Ensuite, c'est Marie-Galante où nous débarquons Claude et Jean
en annexe, sur une plage, et visitons l'île, principalement tournée
vers l'agriculture, la canne à sucre (le sucre St Louis, vous connaissez
?), la pêche artisanale, et quelques rares touristes. Ile toute plate,
d'où nous partons le 13 Fevrier pour atteindre Les Saintes.
Ah, les Saintes, splendide petit archipel où, durant une semaine, nous
allons de criques en anses à travers les passes ventées et les
vues superbes sur cette baie des Saintes qui reste une des plus belles au monde.

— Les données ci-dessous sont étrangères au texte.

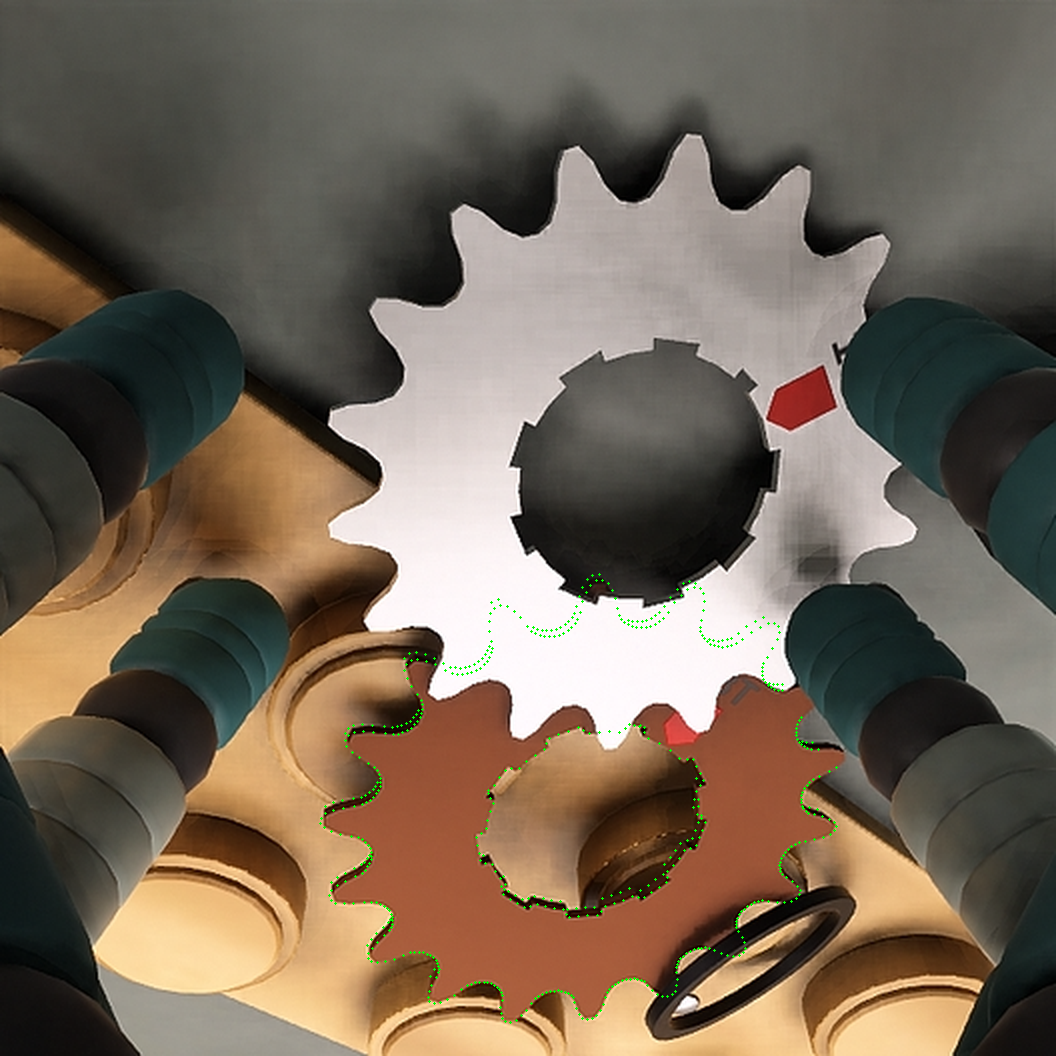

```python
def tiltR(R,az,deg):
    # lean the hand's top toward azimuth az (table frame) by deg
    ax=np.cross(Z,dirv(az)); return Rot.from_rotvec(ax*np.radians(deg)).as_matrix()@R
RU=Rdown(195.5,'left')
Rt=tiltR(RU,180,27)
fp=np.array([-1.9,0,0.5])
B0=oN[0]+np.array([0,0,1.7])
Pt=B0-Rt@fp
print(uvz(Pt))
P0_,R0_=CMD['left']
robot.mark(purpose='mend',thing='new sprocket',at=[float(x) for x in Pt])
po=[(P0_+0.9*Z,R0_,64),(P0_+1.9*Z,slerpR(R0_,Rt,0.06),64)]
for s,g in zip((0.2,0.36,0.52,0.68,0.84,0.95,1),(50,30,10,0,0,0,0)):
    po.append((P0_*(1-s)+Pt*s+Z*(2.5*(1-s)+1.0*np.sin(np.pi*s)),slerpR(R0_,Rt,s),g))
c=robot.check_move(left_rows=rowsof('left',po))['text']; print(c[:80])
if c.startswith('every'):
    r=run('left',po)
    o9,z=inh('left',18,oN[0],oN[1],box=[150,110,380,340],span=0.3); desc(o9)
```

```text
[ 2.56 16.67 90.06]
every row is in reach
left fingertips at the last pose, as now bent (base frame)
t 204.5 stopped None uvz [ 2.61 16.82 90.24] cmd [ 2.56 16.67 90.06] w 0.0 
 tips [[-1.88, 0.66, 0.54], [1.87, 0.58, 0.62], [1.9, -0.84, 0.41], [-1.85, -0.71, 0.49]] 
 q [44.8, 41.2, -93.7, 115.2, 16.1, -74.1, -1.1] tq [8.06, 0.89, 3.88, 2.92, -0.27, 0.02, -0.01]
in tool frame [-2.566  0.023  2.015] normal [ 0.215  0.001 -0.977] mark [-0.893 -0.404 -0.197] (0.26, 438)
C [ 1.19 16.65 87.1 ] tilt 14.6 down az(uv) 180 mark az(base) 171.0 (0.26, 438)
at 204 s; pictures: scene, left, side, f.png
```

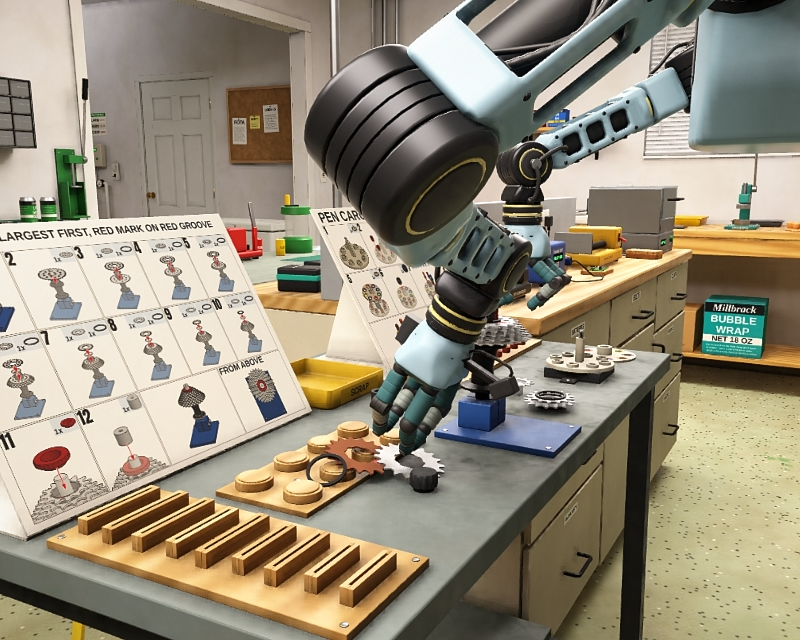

Plusieurs de ces criques sont encore désertes, en dépit des centaines
de touristes qui débarquent au Bourg, en ferry, pour une visite de la
journée, au Fort Napoleon ou dans les charmantes petites échopes
du Bourg. Nous aimons les Saintes, et c'est avec du baume au cœur que nous allons
quitter cet endroit. Et puis c'est ici qu'Evelyne et moi avions décidé
et préparé notre mariage. Alors quoi de plus normal que d'être
revenus y passer la soirée de St Valentin, de ce nouveau millénaire.
Paule nous rejoint aux Saintes, et nous accompagne sur Basse Terre (la côte
sous le vent de la Guadeloupe) pour une semaine plus calme et aux courtes navigations.
Le 22 Fevrier, à l'approche de Bouillante, sur Basse Terre, Evelyne apercoit
au loin un ketch vert, remontant la côte sous le vent de la Guadeloupe.
Elle saute sur les jumelles. Incroyable, c'est " Trusquin ", le bateau de Georges
et Nathalie. Nous nous déroutons sur lui et l'approchons en pleine mer.
On est super content de se retrouver là. Rendez-vous demain soir dans
l'anse Deshaies, la dernière crique au nord de la Guadeloupe pour fêter
nos retrouvailles (champagne, foie gras, tajin) avant que nos routes ne se quittent.
Ils partent sur St Martin alors que nous allons sur Antigua…
Voilà, avec mon PC reparé, nous allons pouvoir vous communiquer plus
régulièrement les progrés de notre périple.